Emotional landscapes through material and memory

by • November 26, 2025 • FeaturedArticle, NewsComments (0)536

By John Owoo

(Accra – Ghana)

Selorm Amekorfia’s latest body of work, which offers a reflective experience with sculpture that balances strength and delicacy, is currently on display at Worldfaze Art Practice Gallery in Accra.

Titled Memories in Forms and developed earlier this year during his residency, his work represents a thoughtful expansion of his multidisciplinary practice. It combines construction materials, reflective surfaces, and painterly gestures in ways that feel both natural and deliberate.

Curated by a team from Worldfaze, Amekorfia primarily uses mesh, cement, mirrors, and acrylic paint—materials more commonly linked to construction sites than art studios. Still, in his hands, they serve as vessels for emotional expression rather than just structural support. 

The pieces on view carry a sense of weight, but not heaviness; they assert their physical presence while inviting an inward gaze. This tension between the exterior and interior runs throughout the exhibition, giving it a quiet, meditative energy.

What stands out in Memories in Forms is the artist’s growing exploration of organic shapes, a transition that adds fluidity to materials known for their solidity. Curved edges, rippling surfaces, and forms that seem to mirror the body’s rhythms appear throughout the exhibit. 

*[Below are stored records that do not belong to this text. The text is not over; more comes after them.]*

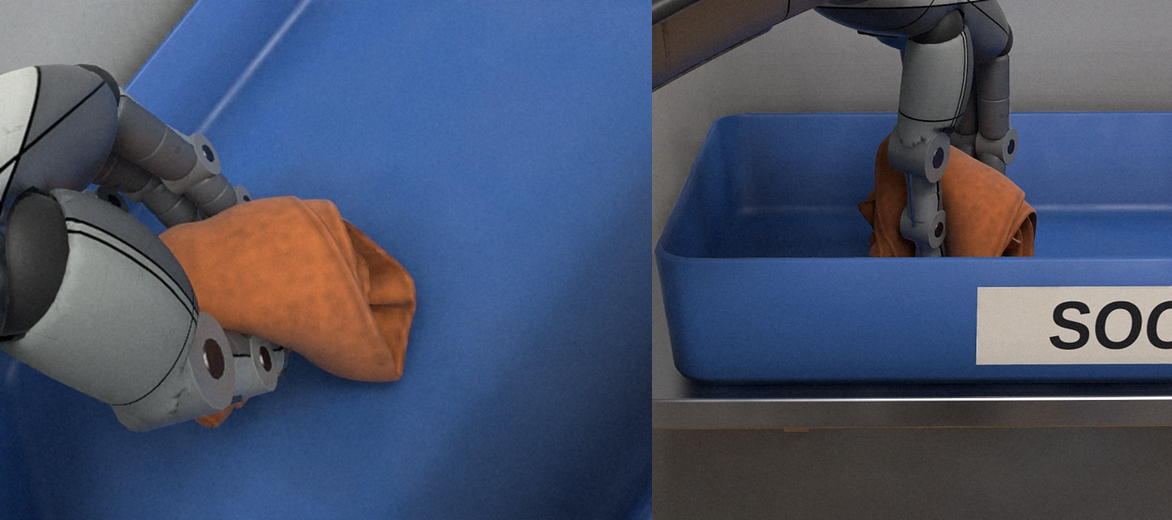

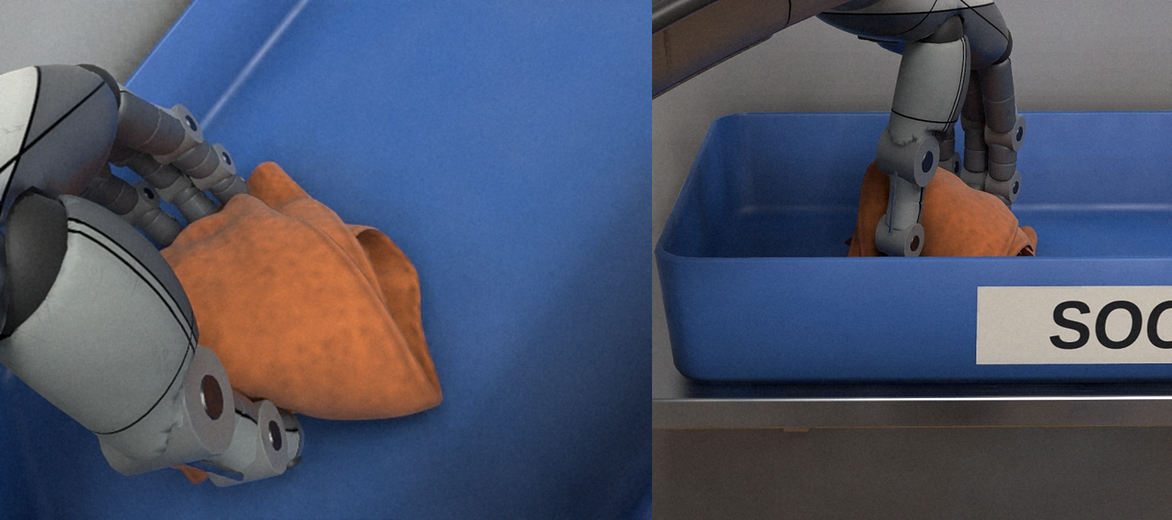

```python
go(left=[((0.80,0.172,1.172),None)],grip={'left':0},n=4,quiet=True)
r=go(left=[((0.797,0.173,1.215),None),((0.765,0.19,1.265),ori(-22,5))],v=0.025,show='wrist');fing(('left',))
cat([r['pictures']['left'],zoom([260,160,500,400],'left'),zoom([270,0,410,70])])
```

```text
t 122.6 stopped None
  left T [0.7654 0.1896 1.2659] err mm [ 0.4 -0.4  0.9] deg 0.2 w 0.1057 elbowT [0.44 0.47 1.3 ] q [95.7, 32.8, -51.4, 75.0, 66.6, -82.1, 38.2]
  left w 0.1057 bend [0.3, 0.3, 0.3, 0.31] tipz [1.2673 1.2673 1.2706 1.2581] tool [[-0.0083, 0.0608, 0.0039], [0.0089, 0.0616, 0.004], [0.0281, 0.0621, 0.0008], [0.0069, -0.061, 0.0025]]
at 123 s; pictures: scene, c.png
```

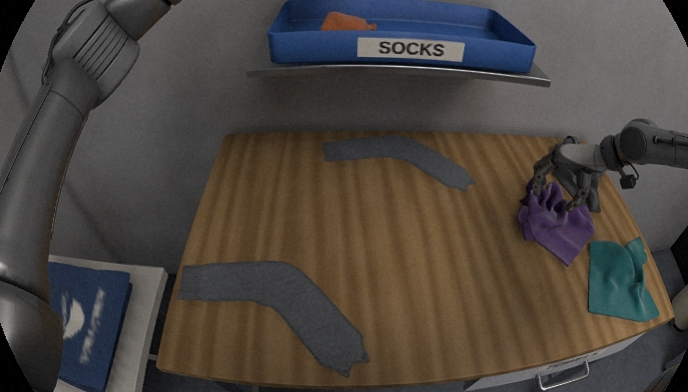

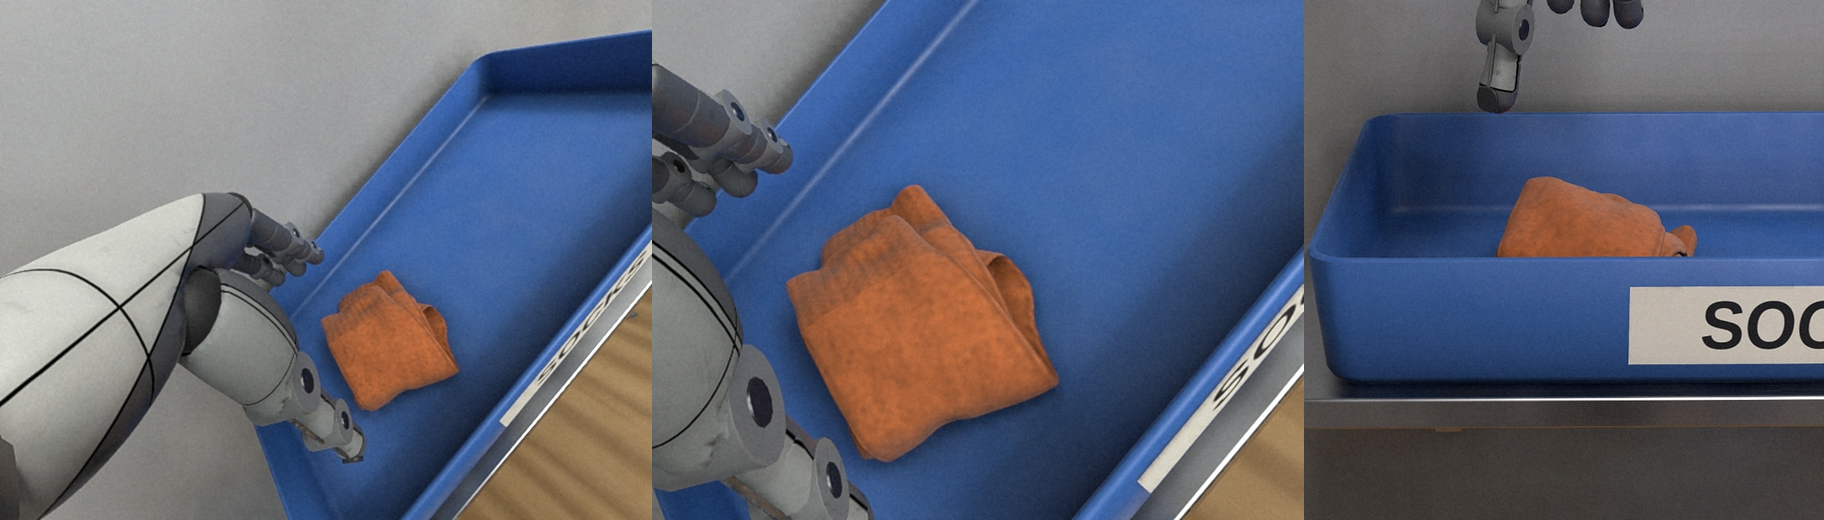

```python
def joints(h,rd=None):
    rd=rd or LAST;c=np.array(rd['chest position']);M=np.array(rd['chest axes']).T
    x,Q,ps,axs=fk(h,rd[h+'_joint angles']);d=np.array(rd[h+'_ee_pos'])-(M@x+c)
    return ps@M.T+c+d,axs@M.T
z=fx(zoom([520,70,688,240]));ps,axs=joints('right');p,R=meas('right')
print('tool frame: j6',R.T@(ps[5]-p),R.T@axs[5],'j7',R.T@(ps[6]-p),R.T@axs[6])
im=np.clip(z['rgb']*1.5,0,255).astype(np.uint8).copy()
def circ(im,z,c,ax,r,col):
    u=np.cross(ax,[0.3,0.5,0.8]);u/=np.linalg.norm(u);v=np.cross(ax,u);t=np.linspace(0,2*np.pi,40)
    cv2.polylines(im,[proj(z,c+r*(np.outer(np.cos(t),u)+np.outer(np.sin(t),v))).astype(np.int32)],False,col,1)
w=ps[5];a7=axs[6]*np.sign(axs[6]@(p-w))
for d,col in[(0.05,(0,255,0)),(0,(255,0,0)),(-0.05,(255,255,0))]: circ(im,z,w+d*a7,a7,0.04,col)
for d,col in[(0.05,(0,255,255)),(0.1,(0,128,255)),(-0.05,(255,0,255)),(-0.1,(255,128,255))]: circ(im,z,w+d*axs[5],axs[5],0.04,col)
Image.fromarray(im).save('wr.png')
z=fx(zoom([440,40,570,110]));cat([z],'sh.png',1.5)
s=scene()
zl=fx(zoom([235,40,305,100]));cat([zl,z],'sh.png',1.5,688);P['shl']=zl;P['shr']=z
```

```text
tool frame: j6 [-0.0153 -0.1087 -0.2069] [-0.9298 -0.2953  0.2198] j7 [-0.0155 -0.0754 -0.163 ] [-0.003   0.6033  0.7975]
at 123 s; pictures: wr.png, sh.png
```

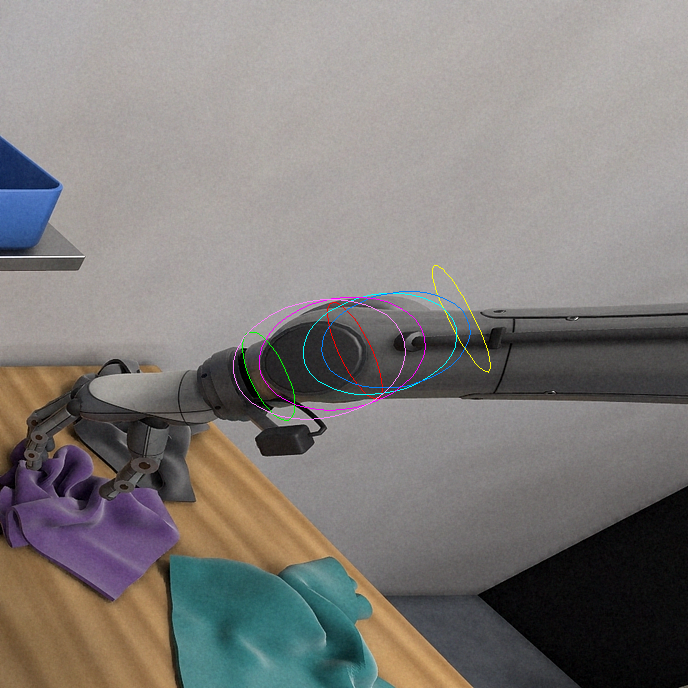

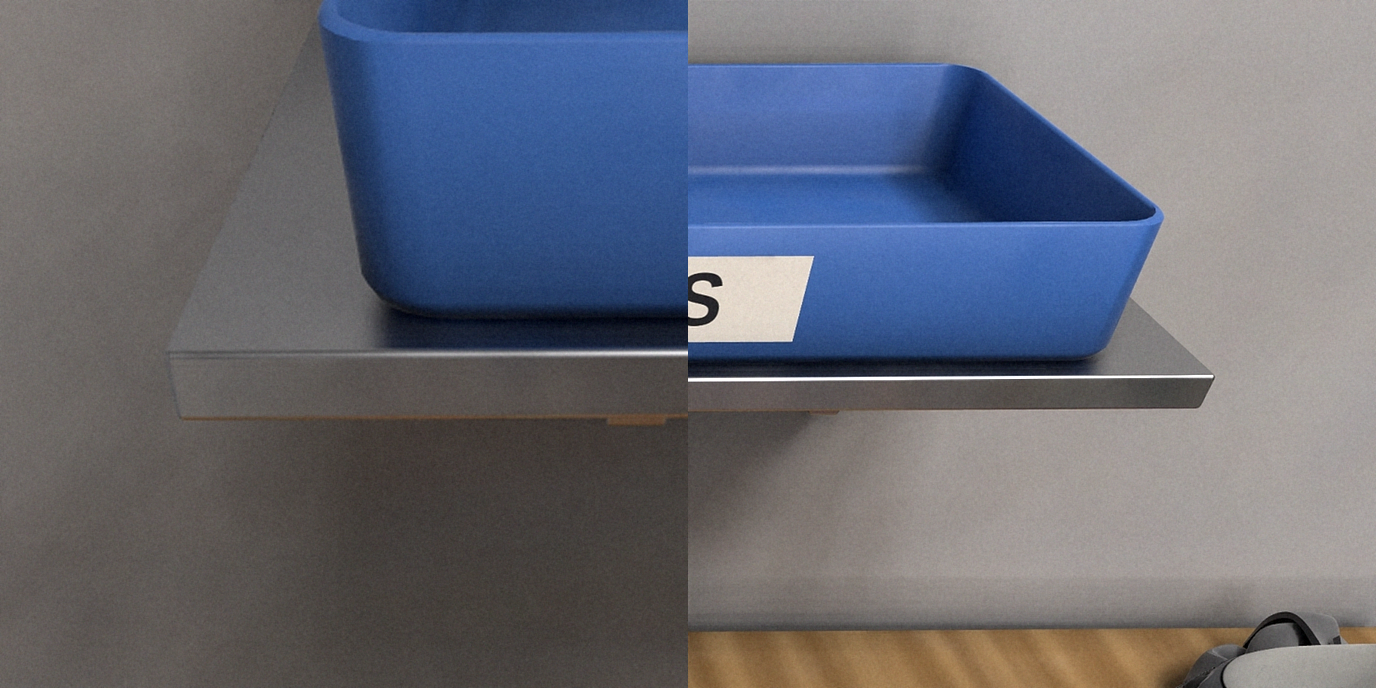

While his practice is partly rooted in abstraction, these shapes suggest living organisms—bones, shells, and folds of skin—without ever becoming literal representations. Instead, they serve as emotional prompts, inviting viewers to explore their own memories and associations.

Mirrors, used sparingly but purposefully, enhance this reflective quality. In certain artworks, a glimpse of reflection draws the viewer into the sculpture’s orbit, encouraging a moment of self-awareness. This interaction between material, viewer, and environment highlights the artist’s focus on how we inhabit space—both physical and mental.

Embedded within the work is the sense of Amekorfia’s dialogue with his surroundings during the residency. The materials he uses evoke building and rebuilding, suggesting a metaphor for relationships, connections, and the emotional framework that holds them together. There is a subtle story of becoming—of forms emerging, shifting, and reshaping in response to unseen forces.

Memories in Forms resists easy categorization, operating at the boundaries of sculpture and painting, abstraction and narrative. It is this refusal to conform that gives the exhibition its strength. By allowing form, material, and emotion to merge freely, he creates a space where viewers can slow down, observe, and see their own reflections—both literal and metaphorical. 

The exhibition concludes on Wednesday, December 24, 2025.